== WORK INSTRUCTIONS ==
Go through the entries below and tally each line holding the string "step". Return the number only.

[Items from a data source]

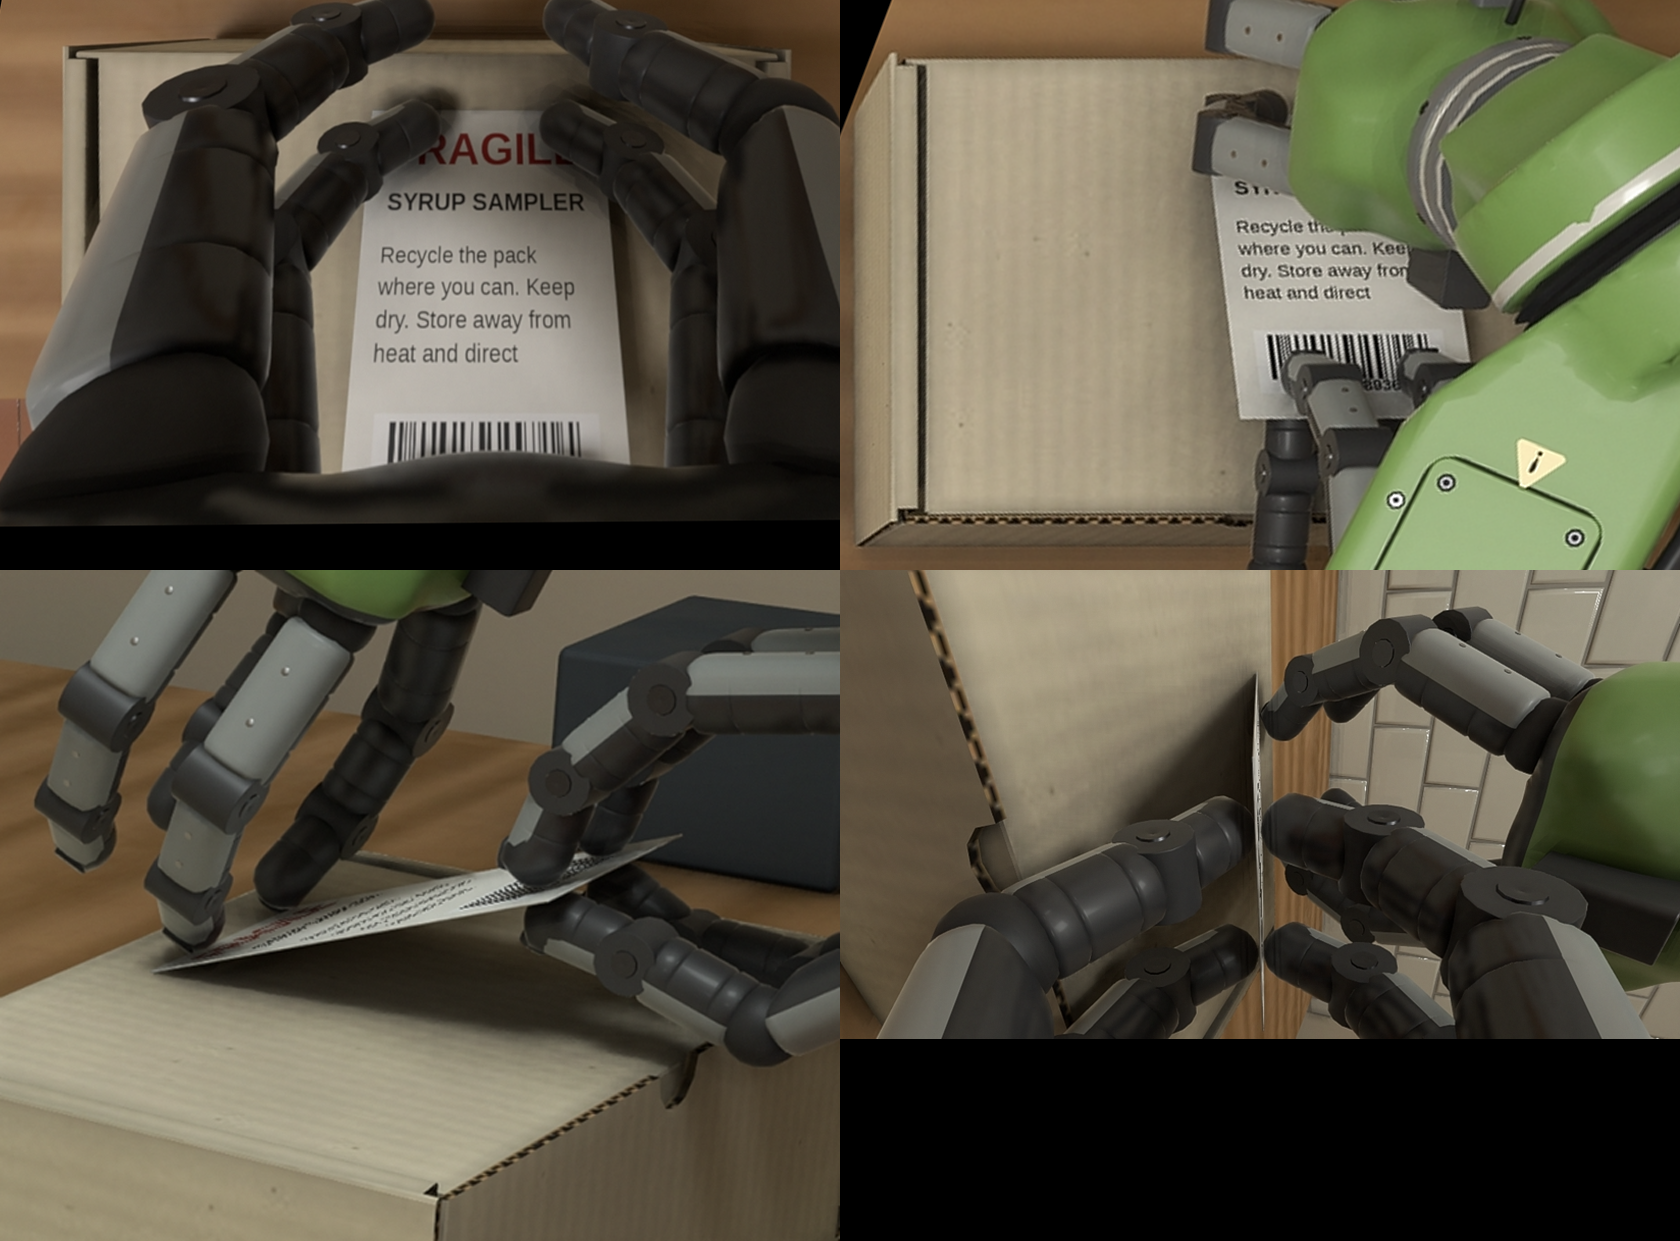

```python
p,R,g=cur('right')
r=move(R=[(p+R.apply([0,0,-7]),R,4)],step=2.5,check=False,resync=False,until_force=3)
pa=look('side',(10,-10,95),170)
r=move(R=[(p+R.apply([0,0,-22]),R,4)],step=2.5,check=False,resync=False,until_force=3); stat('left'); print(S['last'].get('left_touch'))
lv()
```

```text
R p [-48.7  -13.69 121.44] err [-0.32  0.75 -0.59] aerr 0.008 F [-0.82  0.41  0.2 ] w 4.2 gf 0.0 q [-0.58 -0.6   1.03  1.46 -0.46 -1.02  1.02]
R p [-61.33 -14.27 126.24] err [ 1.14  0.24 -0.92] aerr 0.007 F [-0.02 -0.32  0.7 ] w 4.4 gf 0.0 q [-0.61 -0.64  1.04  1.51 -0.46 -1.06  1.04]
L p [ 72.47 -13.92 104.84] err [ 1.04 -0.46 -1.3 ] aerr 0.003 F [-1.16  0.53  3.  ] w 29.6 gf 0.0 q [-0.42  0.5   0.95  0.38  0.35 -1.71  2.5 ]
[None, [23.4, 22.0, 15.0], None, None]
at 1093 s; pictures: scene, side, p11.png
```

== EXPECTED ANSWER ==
2